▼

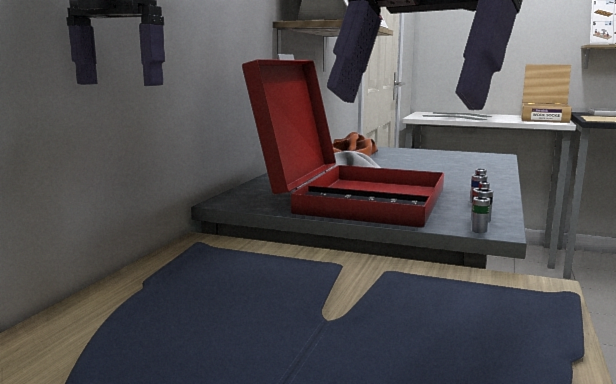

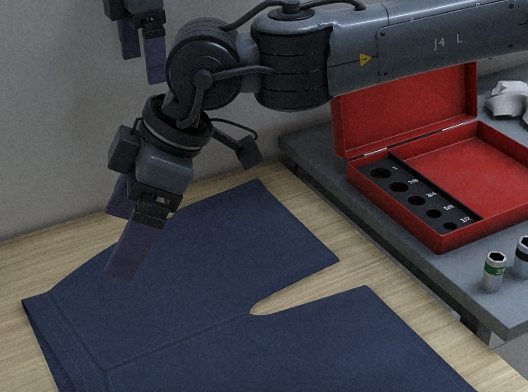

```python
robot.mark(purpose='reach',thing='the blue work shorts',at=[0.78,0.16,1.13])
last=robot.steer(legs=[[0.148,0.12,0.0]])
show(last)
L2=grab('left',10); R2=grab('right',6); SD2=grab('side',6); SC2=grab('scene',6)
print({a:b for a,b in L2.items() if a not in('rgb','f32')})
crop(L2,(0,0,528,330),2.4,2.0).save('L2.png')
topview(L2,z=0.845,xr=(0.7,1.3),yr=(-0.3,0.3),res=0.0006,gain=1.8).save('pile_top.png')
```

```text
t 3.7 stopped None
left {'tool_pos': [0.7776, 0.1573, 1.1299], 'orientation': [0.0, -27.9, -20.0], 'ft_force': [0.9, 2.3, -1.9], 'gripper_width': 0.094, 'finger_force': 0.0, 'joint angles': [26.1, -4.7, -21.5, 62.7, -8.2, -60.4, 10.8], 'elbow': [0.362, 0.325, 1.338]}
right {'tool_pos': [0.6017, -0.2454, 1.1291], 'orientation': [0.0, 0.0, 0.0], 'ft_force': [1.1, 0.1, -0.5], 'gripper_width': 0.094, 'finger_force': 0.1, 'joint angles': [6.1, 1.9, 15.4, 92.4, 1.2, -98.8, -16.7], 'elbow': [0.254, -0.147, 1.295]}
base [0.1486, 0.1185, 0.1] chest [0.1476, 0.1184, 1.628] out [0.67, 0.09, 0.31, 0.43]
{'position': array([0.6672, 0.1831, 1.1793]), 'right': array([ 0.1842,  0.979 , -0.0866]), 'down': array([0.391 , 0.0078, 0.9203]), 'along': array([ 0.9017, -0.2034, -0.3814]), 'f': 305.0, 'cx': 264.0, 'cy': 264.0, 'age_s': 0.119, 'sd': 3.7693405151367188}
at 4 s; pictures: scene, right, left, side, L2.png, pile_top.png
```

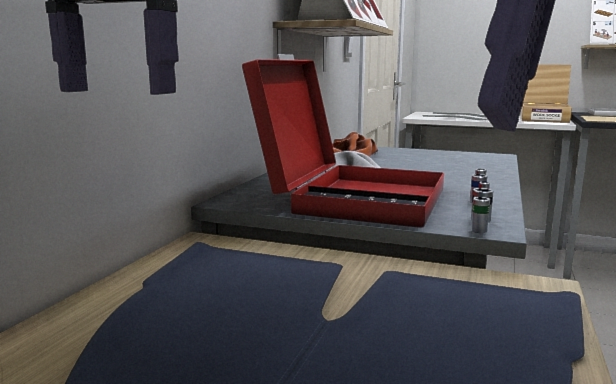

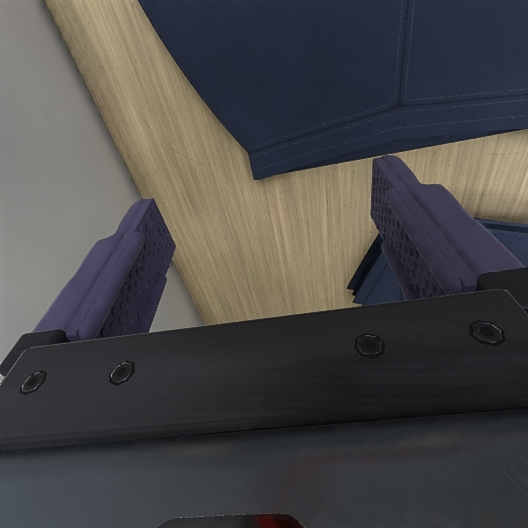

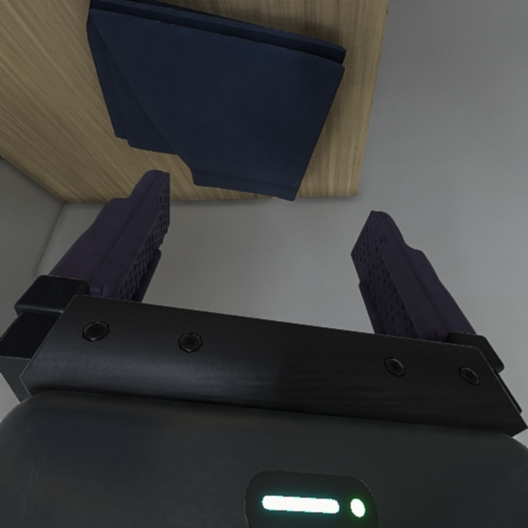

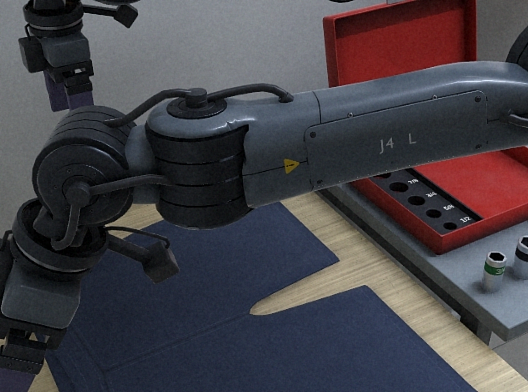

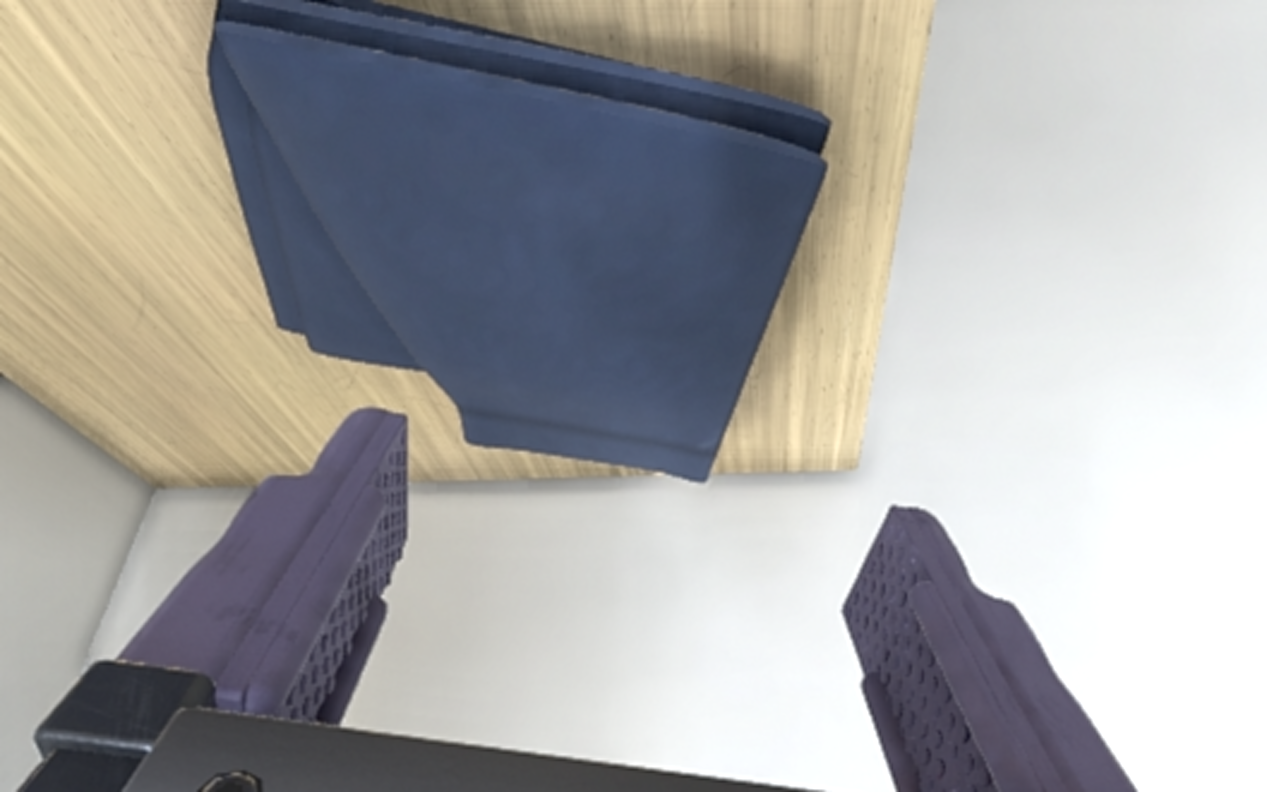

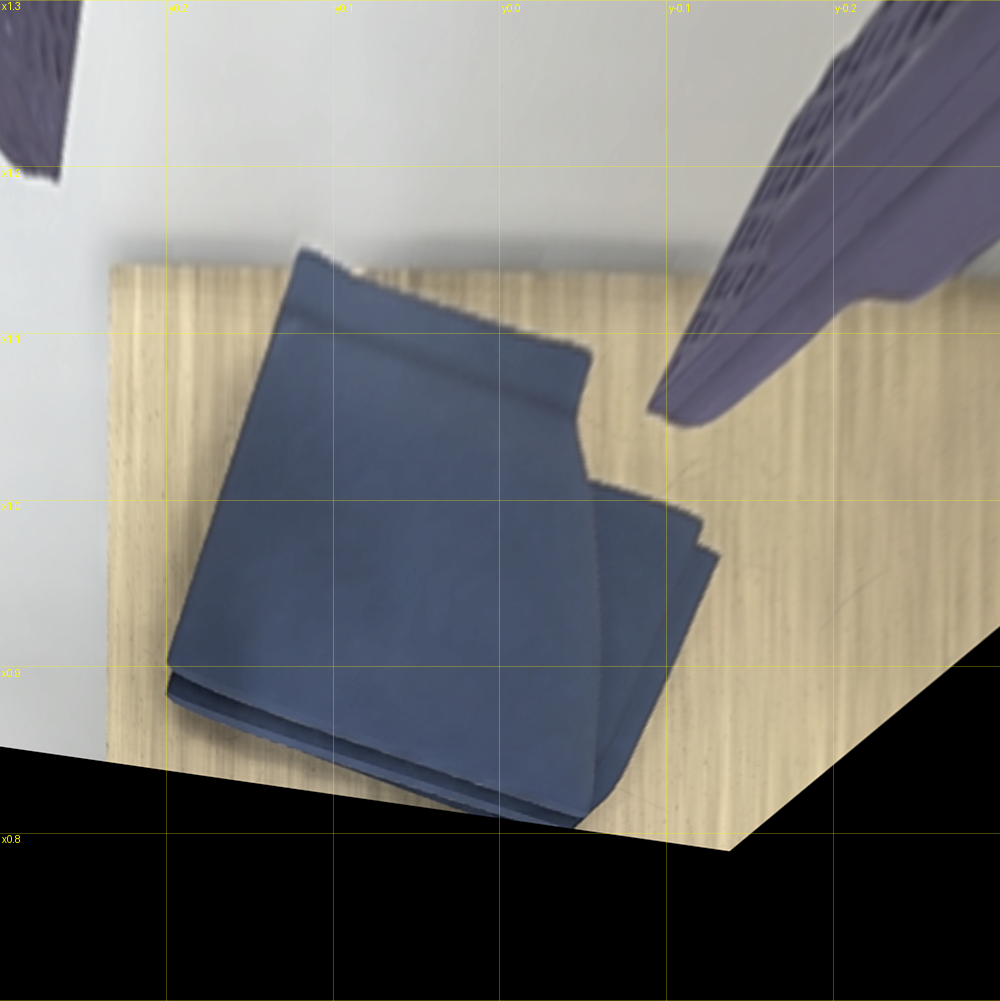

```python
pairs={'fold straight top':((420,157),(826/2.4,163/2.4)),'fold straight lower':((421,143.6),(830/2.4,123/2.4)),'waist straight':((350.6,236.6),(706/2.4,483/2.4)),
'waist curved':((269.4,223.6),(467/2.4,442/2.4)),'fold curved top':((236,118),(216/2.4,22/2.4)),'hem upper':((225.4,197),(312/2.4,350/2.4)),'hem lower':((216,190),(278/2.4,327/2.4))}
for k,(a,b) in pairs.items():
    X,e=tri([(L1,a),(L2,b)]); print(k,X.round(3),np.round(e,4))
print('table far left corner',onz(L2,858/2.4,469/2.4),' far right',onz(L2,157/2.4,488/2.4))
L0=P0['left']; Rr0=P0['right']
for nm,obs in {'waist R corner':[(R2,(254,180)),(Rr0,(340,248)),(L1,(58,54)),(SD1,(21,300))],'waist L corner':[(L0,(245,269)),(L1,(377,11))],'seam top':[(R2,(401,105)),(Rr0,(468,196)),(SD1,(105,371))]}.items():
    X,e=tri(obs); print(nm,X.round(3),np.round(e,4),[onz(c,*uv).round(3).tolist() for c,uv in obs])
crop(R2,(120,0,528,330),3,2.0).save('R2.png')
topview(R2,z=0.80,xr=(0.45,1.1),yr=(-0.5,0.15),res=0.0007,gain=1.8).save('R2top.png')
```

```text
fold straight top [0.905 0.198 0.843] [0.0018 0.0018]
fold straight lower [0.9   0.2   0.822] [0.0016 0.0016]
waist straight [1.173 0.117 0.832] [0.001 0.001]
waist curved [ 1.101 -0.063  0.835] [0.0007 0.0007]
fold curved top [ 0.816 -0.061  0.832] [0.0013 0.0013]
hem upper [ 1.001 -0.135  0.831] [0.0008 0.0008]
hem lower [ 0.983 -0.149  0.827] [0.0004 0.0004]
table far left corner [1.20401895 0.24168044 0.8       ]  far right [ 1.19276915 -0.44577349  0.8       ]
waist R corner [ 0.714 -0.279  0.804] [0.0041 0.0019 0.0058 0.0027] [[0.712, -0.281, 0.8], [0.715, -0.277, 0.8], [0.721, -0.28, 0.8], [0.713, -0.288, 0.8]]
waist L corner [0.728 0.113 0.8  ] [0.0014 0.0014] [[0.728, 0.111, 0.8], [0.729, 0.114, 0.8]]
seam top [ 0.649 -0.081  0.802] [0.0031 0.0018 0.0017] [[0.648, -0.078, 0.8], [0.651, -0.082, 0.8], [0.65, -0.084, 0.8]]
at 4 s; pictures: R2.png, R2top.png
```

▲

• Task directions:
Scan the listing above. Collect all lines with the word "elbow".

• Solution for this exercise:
left {'tool_pos': [0.7776, 0.1573, 1.1299], 'orientation': [0.0, -27.9, -20.0], 'ft_force': [0.9, 2.3, -1.9], 'gripper_width': 0.094, 'finger_force': 0.0, 'joint angles': [26.1, -4.7, -21.5, 62.7, -8.2, -60.4, 10.8], 'elbow': [0.362, 0.325, 1.338]}
right {'tool_pos': [0.6017, -0.2454, 1.1291], 'orientation': [0.0, 0.0, 0.0], 'ft_force': [1.1, 0.1, -0.5], 'gripper_width': 0.094, 'finger_force': 0.1, 'joint angles': [6.1, 1.9, 15.4, 92.4, 1.2, -98.8, -16.7], 'elbow': [0.254, -0.147, 1.295]}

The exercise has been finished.